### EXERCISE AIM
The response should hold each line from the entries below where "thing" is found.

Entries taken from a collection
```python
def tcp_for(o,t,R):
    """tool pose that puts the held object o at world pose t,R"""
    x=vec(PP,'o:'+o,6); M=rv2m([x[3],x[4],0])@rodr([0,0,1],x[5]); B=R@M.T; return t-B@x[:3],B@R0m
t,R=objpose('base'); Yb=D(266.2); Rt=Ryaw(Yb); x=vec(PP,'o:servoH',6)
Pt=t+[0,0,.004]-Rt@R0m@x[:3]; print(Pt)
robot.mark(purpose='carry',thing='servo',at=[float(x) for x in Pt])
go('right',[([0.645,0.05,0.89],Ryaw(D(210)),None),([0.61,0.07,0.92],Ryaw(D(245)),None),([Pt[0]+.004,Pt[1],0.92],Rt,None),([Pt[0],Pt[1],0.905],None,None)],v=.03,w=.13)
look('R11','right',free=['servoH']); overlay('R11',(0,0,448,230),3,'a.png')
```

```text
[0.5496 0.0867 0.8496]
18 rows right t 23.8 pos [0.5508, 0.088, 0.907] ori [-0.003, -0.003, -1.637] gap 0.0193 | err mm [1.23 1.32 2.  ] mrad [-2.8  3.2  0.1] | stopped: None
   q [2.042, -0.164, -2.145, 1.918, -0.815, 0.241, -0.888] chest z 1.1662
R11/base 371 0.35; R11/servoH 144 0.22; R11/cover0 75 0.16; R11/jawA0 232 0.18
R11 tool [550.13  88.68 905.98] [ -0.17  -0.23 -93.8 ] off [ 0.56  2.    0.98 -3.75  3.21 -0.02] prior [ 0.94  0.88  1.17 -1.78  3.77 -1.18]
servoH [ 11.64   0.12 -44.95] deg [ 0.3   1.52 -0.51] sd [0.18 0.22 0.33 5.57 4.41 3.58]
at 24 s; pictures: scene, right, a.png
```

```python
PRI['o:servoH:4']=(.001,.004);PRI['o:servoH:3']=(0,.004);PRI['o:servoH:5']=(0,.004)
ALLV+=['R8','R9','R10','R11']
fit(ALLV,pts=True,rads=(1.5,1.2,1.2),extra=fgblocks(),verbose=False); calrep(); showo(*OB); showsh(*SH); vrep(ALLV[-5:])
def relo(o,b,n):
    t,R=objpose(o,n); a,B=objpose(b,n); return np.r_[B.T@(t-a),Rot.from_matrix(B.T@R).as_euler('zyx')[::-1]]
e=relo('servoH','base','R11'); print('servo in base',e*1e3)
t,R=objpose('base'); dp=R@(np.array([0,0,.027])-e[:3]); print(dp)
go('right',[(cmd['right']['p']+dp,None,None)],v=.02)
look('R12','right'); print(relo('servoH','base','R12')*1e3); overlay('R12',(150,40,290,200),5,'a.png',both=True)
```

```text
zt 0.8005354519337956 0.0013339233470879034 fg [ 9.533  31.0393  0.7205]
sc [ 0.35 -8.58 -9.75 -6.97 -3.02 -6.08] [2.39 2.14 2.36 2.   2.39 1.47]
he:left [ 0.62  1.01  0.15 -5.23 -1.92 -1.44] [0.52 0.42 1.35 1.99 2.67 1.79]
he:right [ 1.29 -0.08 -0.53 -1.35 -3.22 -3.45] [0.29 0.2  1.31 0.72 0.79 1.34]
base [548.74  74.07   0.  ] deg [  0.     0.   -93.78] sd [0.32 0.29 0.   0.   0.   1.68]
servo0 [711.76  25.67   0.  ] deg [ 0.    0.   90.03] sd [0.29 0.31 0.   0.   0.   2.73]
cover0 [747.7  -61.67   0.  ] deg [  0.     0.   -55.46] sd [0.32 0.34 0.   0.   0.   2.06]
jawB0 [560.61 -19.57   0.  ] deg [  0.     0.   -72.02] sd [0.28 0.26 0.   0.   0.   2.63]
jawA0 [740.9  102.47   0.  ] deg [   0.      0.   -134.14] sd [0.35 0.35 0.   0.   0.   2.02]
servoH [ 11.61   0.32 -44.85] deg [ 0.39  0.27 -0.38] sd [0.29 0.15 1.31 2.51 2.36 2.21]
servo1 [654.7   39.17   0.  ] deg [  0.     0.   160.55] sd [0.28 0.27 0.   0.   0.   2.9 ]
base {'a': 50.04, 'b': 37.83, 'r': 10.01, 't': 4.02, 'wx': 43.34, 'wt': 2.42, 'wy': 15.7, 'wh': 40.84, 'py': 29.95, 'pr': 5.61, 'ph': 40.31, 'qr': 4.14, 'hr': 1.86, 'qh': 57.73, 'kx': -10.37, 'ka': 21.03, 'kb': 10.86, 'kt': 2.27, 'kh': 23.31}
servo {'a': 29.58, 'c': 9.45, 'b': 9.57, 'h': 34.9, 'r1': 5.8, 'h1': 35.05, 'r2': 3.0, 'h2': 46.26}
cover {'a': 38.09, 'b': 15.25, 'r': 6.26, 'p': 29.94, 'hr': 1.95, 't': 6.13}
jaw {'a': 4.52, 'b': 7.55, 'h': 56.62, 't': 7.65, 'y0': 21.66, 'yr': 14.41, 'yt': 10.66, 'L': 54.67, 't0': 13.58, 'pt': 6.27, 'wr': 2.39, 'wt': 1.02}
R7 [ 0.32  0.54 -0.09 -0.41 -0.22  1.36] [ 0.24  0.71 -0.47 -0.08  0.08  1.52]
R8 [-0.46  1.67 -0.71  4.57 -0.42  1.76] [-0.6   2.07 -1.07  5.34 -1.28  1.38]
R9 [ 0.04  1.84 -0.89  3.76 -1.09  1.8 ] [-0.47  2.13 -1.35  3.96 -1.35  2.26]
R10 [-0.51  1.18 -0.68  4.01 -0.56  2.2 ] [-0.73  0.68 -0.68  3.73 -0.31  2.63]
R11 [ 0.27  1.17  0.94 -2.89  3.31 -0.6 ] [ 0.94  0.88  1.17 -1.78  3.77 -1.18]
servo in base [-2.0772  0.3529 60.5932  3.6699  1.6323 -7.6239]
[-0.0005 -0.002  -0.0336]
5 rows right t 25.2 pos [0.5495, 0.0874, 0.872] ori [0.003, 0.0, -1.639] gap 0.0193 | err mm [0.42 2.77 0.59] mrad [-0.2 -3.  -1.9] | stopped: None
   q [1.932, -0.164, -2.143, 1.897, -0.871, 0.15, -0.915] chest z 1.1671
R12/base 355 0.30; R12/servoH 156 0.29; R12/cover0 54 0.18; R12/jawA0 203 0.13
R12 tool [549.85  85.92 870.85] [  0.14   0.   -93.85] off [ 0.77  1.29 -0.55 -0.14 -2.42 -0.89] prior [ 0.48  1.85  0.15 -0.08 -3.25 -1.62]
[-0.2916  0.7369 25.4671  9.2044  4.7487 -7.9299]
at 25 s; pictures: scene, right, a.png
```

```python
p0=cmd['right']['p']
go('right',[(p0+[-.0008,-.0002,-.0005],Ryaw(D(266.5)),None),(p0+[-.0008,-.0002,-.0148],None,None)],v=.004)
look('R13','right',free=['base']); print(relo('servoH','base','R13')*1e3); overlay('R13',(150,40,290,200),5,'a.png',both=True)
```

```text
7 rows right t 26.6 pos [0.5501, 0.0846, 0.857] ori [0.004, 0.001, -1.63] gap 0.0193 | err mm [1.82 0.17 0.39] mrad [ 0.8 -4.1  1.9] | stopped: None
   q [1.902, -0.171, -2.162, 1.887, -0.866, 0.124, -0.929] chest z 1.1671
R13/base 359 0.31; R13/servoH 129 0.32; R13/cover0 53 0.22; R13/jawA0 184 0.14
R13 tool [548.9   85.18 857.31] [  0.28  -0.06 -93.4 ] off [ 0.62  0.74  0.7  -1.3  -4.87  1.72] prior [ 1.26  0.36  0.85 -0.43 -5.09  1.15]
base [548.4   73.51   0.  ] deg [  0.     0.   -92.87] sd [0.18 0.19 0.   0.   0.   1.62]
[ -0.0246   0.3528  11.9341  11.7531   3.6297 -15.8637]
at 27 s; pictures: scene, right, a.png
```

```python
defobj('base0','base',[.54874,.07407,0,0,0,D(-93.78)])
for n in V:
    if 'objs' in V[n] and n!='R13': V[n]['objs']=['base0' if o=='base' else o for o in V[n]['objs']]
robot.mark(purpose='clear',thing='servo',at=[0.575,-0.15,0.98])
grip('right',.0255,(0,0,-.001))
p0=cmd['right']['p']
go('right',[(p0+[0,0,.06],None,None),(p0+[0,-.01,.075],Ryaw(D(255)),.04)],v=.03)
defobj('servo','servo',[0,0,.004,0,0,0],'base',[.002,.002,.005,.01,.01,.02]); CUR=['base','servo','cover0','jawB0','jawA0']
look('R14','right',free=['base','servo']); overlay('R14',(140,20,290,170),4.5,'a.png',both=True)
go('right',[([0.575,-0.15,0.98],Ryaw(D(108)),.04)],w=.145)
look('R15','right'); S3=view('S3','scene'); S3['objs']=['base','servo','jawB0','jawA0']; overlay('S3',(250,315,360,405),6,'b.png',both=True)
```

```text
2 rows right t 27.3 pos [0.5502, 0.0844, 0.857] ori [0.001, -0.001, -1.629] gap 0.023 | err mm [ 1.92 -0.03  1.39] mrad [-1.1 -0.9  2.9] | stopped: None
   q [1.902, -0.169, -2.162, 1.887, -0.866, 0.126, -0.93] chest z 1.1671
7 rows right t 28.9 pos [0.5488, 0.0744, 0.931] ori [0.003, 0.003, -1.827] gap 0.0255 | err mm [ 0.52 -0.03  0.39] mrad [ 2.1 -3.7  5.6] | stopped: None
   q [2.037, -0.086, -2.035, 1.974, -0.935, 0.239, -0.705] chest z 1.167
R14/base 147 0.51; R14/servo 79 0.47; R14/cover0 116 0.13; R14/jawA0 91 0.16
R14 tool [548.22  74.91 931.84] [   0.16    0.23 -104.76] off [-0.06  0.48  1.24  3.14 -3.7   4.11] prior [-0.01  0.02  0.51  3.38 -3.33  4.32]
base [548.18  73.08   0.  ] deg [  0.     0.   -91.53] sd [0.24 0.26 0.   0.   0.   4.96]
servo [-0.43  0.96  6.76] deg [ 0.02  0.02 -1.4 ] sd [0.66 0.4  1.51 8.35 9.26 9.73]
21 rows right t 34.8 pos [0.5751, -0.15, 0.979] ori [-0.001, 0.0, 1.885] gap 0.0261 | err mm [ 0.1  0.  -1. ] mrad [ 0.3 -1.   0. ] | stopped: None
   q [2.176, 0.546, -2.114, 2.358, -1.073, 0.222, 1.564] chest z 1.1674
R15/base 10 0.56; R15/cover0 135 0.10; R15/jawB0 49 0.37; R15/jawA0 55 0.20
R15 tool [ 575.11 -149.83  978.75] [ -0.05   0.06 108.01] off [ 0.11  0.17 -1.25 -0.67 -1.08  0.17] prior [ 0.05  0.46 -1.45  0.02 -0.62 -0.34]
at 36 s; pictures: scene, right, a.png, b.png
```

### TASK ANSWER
robot.mark(purpose='carry',thing='servo',at=[float(x) for x in Pt])
robot.mark(purpose='clear',thing='servo',at=[0.575,-0.15,0.98])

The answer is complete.